Trop tard pour le suivre. Il faut que je transmette les photos et mon matériel se trouve dans la voiture de mon chauffeur à une dizaine de kilomètres. Le temps presse.
J'arrête un véhicule qui circule sur la route. Je monte à bord. Encore une fois c'est une ambulance. En arrivant dans les faubourgs de la ville, la chance me sourit, je croise mon chauffeur qui est venu à ma rencontre.
Nous nous arrêtons sur le bord de la route, je déballe mon matériel et commence mon travail d'édition. Sur les quatre photos prise de la vidéo, deux sont exploitables. Je les transmets tout de suite. N'ayant aucun moyen direct de parler avec le desk photo basé à Nicosie, j'envoie un courrier électronique pour leur expliquer les circonstances de prise de vue de ces photos.
Je l'apprendrai plus tard, ce seront les premiers documents qui informeront le monde de la fin de Kadhafi.
Une fois l'émission terminée, nous quittons Syrte pour retourner à Misrata.
A quelques kilomètres de notre but, mon téléphone cellulaire retrouve un réseau. Ma boîte vocale est pleine et les appels commencent à affluer.
Chacun veut ma réaction pour ce scoop, les premières images de l'arrestation de Mouammar Kadhafi.
Arrivé à l'hôtel je connecte mon ordinateur, j'ai 250 messages sur ma boîte mail, je réalise, en les lisant, l'impact de mes photos sur cette journée historique.

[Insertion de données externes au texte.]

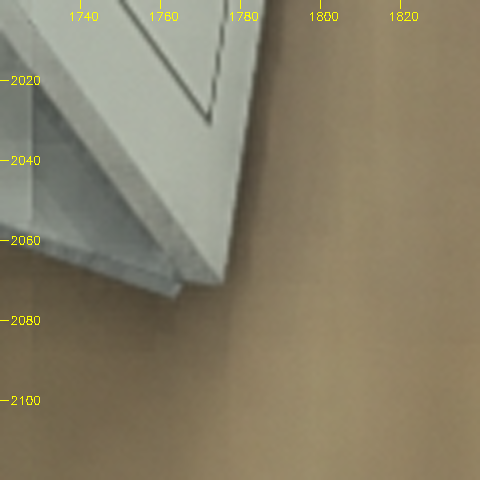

Philippe Desmazes est responsable photo de la région Centre-Est de la France, basé à Lyon. Il a été responsable photo de la péninsule ibérique de 2005 à 2009 et envoyé spécial sur plusieurs conflits et catastrophes naturelles, dont la Palestine, la Côte d’Ivoire et le tsunami à Sumatra. Son témoignage a déjà été diffusé par l'AFP à ses clients de la presse quotidienne régionale française dans le cadre des "Cahiers d'été" 2012.